There's art that's dangerous, and then there's art that's dangerous. That is to say, you can present an idea that threatens the way society sees itself or you can take a heap of steel and concrete and turn it into an art object that could also crush your head if you stood in the wrong place, or whack you in the knee, or, really, serve to arm some radical insurgency willing to wage deeply unconventional warfare. The Italian artist Arcangelo Sassolino has, more or less, both kinds in mind.
In point of fact, there are many ways to get maimed in Sassolino's studio. The block of wood being cracked in half by a piston pulling the chains binding it could shoot out a shard like a jagged boomerang when the tension breaks it in two. A nine-ton wall of steel, suspended in the air, could drop on your foot. Any amount of concrete, at any time, could fall on your head. Or the bomb could go off. "I want to put this pressure on the viewer," Sassolino told me, firing up the steel wall, which is levitated by an enormous magnetized pulley system until, after hanging in the air an unspecified amount of time, it is released. "I want to put people in a physical situation — I want to make things a little nervous." When that wall crashes down onto the concrete floor — creating a tremor so powerful that his neighbors have asked him to stop knocking their drywall loose — he achieves his goal. "People laugh," he says, "but they don't want to get too close."

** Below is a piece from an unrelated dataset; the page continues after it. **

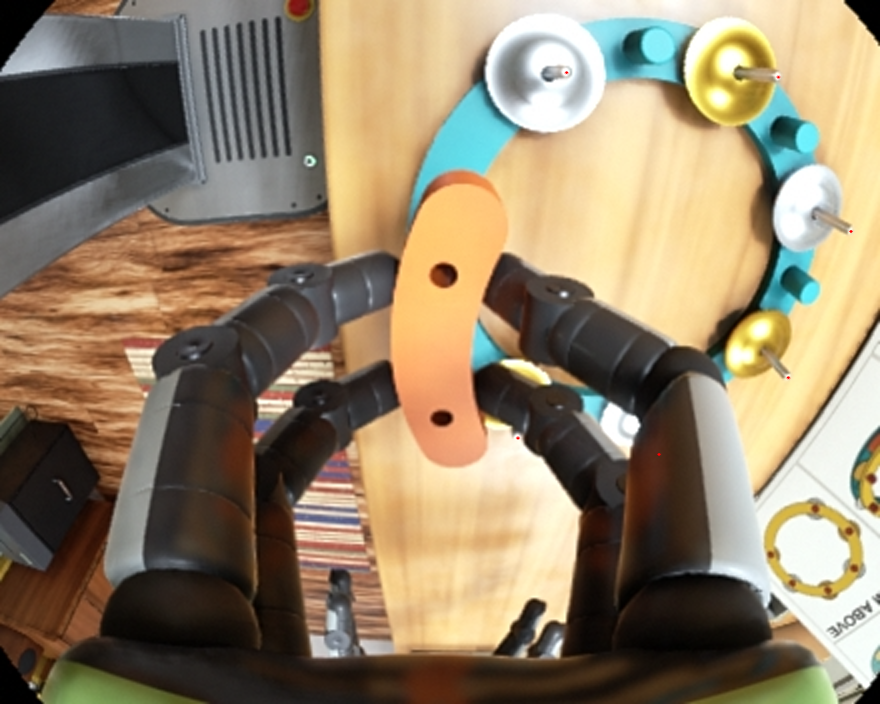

Sassolino makes kinetic sculptures of a certain mechanized menace, machines that crash and crawl and crush and fire and fall. His large studio in Vicenza, Italy, is like the laboratory of a perverse engineer producing an army of machines with which to depopulate the earth. The town of some 100,000 residents is half an hour from Venice and best known for the work of Andrea Palladio, the 16th-century architect whose work served as a model for the pattern, proportion, and ornament for much of modern Western architecture. Vicenza's central squares are an all-star collection of old-world postcards — gorgeous stone vaults and porticos — but outside the center, this beauty is being overrun by rapid industrialization. Sassolino's studio is just off the autostrada, outside town, surrounded by land being ripped up by earthmovers, factories, and cars zipping by; the neighborhood, like his work, has much more to do with a mechanized environment than with Palladio's palazzos.

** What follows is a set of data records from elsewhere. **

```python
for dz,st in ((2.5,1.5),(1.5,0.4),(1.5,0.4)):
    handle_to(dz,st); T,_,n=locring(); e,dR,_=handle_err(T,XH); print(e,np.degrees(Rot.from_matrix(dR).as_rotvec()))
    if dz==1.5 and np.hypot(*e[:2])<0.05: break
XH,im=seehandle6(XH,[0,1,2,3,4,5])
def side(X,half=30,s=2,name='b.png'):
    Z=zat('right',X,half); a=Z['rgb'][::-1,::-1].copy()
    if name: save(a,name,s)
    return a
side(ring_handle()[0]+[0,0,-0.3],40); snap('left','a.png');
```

Unlike all the products being churned out around them, Sassolino's machines aren't for use — they are operational but not operative. The bomb in his studio — a half-ton space-age-looking metal pressure tank filled with nitrogen that he designed with a local oil and gas equipment manufacturer — could conceivably explode one day if it isn't treated carefully, but it is not actually designed to hurt anyone: Its purpose is not to kill but to make you consider its potential power. Sassolino wants to make people think about the fragility of life — and he chooses to emphasize power and force rather than the human softness that might yield to them. He comes from a tradition leading out of Leonardo's dream machines, surely, but for his part, Sassolino is most attracted to minimalists like Richard Serra or Donald Judd, and the experiments in land art by Robert Smithson, and feels a great affinity for modern Italian art, such as the work of Alberto Burri and Lucio Fontana, and the Arte Povera movement of the late 1960s and '70s, with its urban aesthetic dedicated to creating art from unexpected, everyday materials.